Arbitrary arrests, humiliating body searches, and denied pre- or post-natal care are the focus of a briefing paper by the International Commission of Jurists, a Geneva-based NGO, with testimonies and complaints from members of a group "targeted" by the military three years since the coup. More than 1,500 women are languishing in Myanmar prisons for political reasons.

Bangkok (AsiaNews) – The International Commission of Jurists (ICJ), a Geneva-based, non-governmental organisation active since 1952, released a briefing paper that sheds light on a hitherto little-known aspect of the repression by Myanmar’s military since it seized power on 1 February 2021.

Based on accounts by women deprived of liberty by the regime and research by lawyers and activists who try to protect the women’s rights and dignity, the paper, titled Unseen and Unheard: Violations of the Human Rights of Women Deprived of Liberty in Myanmar, is an indictment of the physical and psychological punishments inflicted on many women of various ethnic backgrounds in Myanmar.

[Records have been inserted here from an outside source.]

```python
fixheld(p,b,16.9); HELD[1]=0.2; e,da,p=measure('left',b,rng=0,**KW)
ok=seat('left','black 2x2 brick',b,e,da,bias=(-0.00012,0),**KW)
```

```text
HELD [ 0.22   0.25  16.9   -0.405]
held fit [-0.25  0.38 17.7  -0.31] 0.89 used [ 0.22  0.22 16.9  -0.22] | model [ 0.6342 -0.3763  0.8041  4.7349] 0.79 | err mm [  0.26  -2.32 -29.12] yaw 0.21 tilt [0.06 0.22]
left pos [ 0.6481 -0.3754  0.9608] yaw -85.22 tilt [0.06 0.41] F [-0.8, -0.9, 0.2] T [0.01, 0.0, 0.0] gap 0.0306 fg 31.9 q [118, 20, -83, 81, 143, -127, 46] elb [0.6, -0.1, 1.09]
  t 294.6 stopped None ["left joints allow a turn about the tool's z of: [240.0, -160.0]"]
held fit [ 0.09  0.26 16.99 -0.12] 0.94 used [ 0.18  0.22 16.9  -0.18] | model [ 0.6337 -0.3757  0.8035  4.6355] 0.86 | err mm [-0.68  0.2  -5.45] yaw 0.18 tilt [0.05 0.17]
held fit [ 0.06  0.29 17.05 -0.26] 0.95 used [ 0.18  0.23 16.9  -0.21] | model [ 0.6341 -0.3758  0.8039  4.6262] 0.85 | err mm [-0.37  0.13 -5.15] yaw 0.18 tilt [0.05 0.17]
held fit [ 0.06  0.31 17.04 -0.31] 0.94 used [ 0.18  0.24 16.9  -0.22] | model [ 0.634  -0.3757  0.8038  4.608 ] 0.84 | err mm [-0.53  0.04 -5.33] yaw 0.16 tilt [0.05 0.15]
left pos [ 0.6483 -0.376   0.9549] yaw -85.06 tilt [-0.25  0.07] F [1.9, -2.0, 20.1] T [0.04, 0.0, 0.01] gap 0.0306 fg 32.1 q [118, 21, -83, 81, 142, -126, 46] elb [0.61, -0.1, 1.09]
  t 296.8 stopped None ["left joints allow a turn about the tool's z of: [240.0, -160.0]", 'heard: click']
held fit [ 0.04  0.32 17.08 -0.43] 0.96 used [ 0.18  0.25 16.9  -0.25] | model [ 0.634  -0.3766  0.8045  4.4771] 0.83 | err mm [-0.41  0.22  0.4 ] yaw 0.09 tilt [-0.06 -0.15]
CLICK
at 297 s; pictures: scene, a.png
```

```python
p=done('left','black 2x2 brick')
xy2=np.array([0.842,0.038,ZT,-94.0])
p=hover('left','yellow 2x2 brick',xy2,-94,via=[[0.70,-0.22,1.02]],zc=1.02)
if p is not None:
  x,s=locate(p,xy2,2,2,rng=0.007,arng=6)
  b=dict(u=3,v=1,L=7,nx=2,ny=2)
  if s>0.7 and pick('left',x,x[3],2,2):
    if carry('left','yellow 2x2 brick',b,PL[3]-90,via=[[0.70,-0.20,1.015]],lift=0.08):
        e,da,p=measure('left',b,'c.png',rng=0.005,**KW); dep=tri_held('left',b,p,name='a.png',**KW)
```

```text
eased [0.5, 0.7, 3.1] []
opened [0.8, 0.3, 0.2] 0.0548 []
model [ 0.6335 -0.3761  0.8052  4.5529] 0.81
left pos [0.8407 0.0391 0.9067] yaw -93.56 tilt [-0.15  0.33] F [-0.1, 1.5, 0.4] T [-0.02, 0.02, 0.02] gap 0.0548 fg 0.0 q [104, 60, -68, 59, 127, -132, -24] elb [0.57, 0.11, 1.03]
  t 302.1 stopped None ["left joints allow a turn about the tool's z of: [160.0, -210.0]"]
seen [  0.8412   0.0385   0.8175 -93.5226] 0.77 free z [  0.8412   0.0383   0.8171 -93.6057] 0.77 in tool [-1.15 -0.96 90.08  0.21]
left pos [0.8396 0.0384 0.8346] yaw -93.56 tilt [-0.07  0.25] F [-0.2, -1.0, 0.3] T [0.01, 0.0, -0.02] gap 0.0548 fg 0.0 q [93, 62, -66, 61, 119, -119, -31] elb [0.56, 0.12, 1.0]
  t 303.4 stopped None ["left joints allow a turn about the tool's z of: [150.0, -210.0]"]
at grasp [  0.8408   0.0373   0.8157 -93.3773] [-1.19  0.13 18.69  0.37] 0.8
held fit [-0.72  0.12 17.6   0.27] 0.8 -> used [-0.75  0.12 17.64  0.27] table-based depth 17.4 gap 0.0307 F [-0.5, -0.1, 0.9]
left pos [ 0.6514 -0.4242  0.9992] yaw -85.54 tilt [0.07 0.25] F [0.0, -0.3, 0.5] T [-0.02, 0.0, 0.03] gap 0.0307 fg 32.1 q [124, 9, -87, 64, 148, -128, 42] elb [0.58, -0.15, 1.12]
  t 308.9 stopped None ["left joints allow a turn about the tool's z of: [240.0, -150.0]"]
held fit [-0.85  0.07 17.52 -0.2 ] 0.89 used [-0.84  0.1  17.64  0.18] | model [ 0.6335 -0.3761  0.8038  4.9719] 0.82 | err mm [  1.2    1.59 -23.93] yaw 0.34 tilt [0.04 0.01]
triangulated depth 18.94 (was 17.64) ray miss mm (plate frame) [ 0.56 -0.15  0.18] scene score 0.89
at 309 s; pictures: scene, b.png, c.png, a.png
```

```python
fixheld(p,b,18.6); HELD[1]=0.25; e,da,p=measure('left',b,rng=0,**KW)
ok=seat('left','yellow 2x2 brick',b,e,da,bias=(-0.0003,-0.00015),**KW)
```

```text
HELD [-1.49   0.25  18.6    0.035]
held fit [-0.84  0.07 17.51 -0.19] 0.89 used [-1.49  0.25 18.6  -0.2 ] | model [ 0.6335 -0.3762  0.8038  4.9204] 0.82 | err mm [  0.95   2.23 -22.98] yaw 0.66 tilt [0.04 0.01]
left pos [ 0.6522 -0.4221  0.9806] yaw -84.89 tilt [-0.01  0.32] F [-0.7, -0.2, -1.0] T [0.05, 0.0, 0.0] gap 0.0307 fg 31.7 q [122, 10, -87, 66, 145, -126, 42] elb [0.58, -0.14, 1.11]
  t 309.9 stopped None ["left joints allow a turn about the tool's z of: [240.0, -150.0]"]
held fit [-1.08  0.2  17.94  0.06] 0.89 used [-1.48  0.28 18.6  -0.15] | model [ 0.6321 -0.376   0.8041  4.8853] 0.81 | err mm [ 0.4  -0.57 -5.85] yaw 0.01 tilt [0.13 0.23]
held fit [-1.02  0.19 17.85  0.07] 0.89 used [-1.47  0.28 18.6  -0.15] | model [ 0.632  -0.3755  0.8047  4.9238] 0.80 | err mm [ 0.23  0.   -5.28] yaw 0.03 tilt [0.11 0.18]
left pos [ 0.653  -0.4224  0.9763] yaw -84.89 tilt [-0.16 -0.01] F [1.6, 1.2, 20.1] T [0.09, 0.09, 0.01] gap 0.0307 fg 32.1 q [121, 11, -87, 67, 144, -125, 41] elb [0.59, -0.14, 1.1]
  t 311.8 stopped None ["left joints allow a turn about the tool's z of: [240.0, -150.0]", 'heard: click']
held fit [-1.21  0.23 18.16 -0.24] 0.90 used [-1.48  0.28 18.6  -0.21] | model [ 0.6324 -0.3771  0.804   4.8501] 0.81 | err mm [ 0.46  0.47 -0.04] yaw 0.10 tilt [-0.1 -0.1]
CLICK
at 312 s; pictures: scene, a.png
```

Between the military coup on 1 February 2021 and 20 June 2024, almost 4,000 women were detained for political reasons, including 1,528 women convicted on spurious charges, this according to the Assistance Association for Political Prisoners Burma (AAPPB).

The briefing paper can be used by those who are called upon to examine the accusation of genocide already made against Myanmar’s regime.

“After arbitrarily arresting and detaining women and girls for their legitimate political activism, the Myanmar military forces have subjected them to abject acts of gender-based violence amounting to grave human rights violations and to crimes under international law,” said Melissa Upreti, ICJ Regional Director, Asia and the Pacific.

“These crimes include acts of torture and other ill-treatment inflicted on women deprived of liberty intentionally, to cause them severe pain and suffering, and as a tool for crushing dissent,” she added.

The list of abuses include beatings, sexual violence and humiliating body searches, punitive disciplinary methods and excessive use of force, prolonged solitary confinement, denial of sanitary facilities and proper health care, as well as failure to provide pre- and post-natal care and menstrual products.

Access to justice for women wrongly held and abused in Myanmar prisons is practically non-existent and efforts by advocates trying to take legal action in cases of torture and other illegal procedures during questioning and detention have fallen on deaf ears.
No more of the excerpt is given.